Hayatımız boyunca birçok şeyden feragat ederek elde ettiğimiz mal mülk ve servet mutlu etmez oldu bizi. Dünya malına boyun eğerek, onun esareti altında, hiç ölmeyecekmiş gibi yaşar hale geldik. Hayatımızın son deminde, emanetin kabz edileceği an geldiğinde anlarız, herşeyin boş ve manasız olduğunu.

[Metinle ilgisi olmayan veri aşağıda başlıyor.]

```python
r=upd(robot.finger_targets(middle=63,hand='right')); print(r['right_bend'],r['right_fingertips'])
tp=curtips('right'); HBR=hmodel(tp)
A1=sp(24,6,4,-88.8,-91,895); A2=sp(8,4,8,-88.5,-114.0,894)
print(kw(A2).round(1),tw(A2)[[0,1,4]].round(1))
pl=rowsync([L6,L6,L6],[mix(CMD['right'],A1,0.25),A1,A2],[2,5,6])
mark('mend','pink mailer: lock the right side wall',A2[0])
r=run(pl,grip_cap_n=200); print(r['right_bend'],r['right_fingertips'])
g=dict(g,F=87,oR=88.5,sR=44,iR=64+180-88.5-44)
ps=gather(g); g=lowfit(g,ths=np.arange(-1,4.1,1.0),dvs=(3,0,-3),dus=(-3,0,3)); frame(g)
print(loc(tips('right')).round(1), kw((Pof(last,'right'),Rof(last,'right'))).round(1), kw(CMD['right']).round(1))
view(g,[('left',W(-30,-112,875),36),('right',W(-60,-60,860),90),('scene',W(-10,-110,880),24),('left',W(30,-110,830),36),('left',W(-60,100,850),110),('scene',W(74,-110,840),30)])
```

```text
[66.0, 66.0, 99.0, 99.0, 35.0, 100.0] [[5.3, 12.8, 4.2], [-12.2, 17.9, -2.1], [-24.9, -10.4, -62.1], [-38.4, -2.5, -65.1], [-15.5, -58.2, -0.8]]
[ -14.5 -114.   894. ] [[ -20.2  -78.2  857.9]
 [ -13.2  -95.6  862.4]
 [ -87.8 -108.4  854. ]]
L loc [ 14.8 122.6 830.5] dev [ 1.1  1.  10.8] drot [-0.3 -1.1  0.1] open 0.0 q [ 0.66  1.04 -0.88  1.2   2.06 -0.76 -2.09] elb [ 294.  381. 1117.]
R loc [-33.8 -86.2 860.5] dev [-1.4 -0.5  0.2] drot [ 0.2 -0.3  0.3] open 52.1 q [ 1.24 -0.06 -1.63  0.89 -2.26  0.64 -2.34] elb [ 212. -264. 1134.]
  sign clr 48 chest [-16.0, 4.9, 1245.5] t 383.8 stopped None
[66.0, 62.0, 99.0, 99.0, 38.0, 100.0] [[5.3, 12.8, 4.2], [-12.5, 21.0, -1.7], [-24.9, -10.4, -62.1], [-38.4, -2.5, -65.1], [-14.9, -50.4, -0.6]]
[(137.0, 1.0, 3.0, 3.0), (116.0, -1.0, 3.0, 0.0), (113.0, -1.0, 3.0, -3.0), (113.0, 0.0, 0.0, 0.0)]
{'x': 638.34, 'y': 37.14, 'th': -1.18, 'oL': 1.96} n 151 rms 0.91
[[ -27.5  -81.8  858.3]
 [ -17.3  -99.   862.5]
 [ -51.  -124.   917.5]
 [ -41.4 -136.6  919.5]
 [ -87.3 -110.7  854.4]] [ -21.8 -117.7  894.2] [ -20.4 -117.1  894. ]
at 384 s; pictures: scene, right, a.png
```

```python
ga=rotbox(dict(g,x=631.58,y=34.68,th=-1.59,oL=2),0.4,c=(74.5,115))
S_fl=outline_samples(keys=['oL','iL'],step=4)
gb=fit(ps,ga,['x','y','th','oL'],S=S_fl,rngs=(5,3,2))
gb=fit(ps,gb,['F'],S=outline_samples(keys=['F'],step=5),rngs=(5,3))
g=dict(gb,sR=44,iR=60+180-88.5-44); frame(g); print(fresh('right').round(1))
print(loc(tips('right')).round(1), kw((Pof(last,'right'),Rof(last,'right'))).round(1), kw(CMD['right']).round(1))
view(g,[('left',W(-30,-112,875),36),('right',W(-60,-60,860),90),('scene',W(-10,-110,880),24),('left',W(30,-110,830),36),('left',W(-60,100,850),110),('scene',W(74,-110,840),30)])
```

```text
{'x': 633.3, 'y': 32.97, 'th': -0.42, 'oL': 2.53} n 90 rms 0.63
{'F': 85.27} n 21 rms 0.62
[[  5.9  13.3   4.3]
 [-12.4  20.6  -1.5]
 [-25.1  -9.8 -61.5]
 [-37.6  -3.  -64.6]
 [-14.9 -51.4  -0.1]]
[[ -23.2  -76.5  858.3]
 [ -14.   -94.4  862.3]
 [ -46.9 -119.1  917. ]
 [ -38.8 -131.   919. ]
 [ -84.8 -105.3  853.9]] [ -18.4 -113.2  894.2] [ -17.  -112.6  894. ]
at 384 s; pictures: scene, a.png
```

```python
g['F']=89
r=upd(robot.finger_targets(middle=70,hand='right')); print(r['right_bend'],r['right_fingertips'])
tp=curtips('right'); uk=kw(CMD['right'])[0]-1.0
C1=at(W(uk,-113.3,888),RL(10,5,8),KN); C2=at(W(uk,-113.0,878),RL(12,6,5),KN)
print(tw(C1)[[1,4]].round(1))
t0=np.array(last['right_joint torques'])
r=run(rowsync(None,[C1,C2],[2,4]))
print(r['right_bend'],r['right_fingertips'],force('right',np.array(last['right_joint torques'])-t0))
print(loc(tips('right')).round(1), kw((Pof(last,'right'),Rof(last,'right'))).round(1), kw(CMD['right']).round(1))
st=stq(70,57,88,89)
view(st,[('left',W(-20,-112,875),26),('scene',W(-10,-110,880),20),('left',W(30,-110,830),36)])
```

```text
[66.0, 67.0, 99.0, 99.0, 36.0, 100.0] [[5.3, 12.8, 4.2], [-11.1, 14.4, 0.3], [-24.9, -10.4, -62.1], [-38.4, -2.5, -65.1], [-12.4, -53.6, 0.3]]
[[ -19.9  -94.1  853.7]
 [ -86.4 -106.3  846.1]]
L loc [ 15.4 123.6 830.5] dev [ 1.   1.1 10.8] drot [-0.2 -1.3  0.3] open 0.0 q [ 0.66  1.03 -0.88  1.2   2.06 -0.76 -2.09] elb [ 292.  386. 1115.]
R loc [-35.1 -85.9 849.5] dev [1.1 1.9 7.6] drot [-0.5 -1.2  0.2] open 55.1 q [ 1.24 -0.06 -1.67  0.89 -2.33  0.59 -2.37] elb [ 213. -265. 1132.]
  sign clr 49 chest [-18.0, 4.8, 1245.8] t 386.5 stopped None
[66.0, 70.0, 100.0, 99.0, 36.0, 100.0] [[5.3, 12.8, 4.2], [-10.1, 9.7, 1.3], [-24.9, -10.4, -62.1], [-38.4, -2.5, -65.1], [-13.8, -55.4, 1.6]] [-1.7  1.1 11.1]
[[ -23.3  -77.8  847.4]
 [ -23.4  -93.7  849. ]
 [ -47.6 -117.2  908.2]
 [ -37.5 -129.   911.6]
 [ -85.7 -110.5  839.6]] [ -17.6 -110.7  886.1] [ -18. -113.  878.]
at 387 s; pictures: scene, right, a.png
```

İşte o an, sahip olduklarımızı bırakıp gitme korkusu kaplar içimizi. Zor gelir bir ömür boyu elde ettiklerimizi terk etmek. Oysa pişmanlıklarımızın fayda vermediği o sekerat anında, bir zamanlar vazgeçemediğimiz şeyler, bırakıp gider bizi. Ve geride sadece kefene sarılı bir cesed kalır. O da turab olur çürüyüp gider toprağın altında.
Ruh hisseder son deminde olup bitenleri. Bilir sonunda bir mizan ve hesap gününün var olduğunu. Ödül gelmez aklımıza, lâkin cezanın varlığı korkutur bizi. Yaptıklarımızın veya yapamadıklarımızın hesabını verme ya da verememe endişesi, kâbusumuz olur. İşte bu yüzden ruhumuz daralır, sıkıntı basar, korkarız ölümden.
Ne mal, ne mülk, ne de başka bir şeyin fayda vermeyeceği o dehşetli gün, kaçırır uykularımızı. Doğrusu “Her insan ölümü tadacaktır. Kıyamet günü yaptıklarınızın karşılığı size tastamam verilecektir.” (Al -i İmran 185)
Keşkelerin hayatımızda asla yeri yoktur ve faydasızdır. Ancak ah insanoğlu! Keşke “Ölümün hayat gibi mahlûk ve hem bir nimet“ (Mektubat) ve “Ehl-i iman için ölüm, rahmet kapısıdır.
Ehl-i dalâlet için zulümat-ı ebediye kuyusudur.“ (Lem’alar) olduğunu bir idrak edebilseydin.